Над кукушкиным гнездом — страница 49 из 58

На голове и плечах Макмерфи тоже появились красные следы, но, похоже, это его совсем не беспокоило. Он все наступал, на десять ударов отвечая одним. Так они и кружили по душевой, пока черный наконец не начал задыхаться, пошатываясь и думая лишь о том, как уберечься от этих мощных рыжих кулаков. Пациенты вопили, чтобы Макмерфи уложил его. Но Макмерфи действовал не спеша.

От удара в плечо черного отбросило в сторону, и он метнул взгляд-молнию на своих дружков:

— Уильямс… Уоррен… черт бы вас побрал!

Другой большой черный раздвинул толпу, обхватил Макмерфи сзади. Макмерфи стряхнул его, как стряхивает бык обезьяну, но тот снова набросился сзади.

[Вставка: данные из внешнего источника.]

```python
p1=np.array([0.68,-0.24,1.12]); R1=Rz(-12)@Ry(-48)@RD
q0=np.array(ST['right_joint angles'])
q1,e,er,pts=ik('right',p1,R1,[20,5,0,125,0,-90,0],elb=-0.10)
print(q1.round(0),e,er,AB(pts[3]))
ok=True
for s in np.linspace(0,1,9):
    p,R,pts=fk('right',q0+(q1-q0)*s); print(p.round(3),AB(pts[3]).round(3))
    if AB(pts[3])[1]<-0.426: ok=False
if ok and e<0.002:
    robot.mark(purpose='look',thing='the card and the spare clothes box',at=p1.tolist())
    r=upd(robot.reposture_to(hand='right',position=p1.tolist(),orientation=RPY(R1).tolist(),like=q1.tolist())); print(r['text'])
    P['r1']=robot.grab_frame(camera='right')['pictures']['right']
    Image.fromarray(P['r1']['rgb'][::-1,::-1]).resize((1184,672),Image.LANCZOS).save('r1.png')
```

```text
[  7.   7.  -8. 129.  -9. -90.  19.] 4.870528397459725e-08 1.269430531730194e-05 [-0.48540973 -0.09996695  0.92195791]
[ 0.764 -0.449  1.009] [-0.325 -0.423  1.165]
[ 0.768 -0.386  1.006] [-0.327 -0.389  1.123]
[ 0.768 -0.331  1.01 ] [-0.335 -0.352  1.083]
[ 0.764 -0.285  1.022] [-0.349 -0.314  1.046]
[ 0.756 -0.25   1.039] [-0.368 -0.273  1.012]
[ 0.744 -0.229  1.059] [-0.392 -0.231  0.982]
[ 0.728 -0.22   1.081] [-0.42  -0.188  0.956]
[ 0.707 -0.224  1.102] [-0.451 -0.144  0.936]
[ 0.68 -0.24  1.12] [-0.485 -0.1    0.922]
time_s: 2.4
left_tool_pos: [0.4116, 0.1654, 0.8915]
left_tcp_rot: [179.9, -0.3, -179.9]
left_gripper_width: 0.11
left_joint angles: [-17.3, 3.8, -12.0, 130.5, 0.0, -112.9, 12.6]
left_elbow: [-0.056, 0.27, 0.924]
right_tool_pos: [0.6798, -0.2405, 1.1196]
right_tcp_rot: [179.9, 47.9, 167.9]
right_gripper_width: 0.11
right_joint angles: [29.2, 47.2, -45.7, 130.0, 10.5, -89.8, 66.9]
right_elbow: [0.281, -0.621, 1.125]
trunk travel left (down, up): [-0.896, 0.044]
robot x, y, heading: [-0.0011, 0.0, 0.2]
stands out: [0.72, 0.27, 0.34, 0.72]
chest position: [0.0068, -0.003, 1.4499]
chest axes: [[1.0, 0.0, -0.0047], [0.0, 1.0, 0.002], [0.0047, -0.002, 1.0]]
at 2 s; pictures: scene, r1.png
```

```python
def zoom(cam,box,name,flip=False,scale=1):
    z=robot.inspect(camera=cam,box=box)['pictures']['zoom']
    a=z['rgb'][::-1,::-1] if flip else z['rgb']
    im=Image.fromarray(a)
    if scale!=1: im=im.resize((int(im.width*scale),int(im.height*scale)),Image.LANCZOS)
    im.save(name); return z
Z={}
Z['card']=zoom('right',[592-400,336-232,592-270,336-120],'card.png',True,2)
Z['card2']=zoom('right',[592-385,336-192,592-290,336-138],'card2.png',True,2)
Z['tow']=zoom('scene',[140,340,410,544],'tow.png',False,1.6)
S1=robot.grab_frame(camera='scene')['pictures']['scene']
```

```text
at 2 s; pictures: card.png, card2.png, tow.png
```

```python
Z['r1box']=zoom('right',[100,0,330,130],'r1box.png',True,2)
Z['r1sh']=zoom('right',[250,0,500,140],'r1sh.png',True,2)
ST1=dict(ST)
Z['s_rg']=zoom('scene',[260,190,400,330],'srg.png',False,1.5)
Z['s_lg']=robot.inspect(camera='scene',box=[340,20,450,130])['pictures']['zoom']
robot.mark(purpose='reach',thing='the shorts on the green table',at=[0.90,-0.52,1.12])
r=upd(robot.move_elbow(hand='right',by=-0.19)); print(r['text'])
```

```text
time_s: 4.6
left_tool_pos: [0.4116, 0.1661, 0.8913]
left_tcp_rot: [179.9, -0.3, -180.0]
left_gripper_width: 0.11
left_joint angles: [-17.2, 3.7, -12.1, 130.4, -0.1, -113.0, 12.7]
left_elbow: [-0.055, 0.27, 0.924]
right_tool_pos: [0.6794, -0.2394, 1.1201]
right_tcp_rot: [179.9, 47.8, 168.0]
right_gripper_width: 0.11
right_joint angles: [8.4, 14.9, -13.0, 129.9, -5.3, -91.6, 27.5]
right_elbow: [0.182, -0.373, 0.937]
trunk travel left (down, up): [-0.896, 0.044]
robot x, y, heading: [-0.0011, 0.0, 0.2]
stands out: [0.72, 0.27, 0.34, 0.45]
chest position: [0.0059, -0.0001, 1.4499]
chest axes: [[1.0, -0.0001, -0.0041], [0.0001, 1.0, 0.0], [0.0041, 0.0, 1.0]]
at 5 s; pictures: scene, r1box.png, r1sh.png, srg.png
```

Поэтому я приподнял его и откинул под душ. Внутри него были одни радиолампы, и весил он не больше десяти-пятнадцати фунтов.

Черный коротышка крутанул головой по сторонам, повернулся и бросился к двери. Пока я наблюдал за ним, тот второй вышел из душа и взял меня борцовским захватом: сзади просунул свои руки под моими, а кисти сцепил в замок за моей шеей, и мне пришлось спиной вбежать в душ, чтобы шмякнуть его о кафель. Я лежал в воде, наблюдал, как Макмерфи продолжает выбивать ребра Вашингтону, черный подо мной начал кусать меня за шею, тогда я отпустил захват. Он затих, и крахмал вымывался из его формы, стекая в захлебывающийся сток.

Когда черный коротышка вбежал обратно с ремнями, наручниками и простынями в сопровождении четырех санитаров из буйного, все уже одевались, жали нам с Макмерфи руки, говорили, что так им и надо, какая сногсшибательная была драка и какая великолепная, внушительная победа. Они продолжали так говорить, подбадривая нас и поднимая дух, — хорошая драка, отличная победа! — а в это время Большая Сестра помогала санитарам из буйного надевать на нас мягкие кожаные наручники.

* * *

Наверху, в буйном, постоянный грохот машинного отделения: тюремная фабрика штампует автомобильные номера. «Ди-док», «ди-док» — на столе для пинг-понга отмеряют время. Люди снуют по своим личным взлетно-посадочным полосам: до стены, затем крен, разворот, назад к другой стене, снова крен, разворот и опять по кругу — быстрыми короткими шагами протаптывают пересекающиеся дорожки в полу, на лицах устойчивое выражение жажды от долгого сидения в клетке. Паленый запах от людей, испуганных до безумия и вышедших из-под контроля, а по углам и под столом для пинг-понга припали к земле и скрежещут зубами твари — доктора с сестрами их не видят, санитары не могут убить дезинфекцией. Когда дверь в отделение открылась, я сразу учуял этот запах паленого и услышал скрежет зубов.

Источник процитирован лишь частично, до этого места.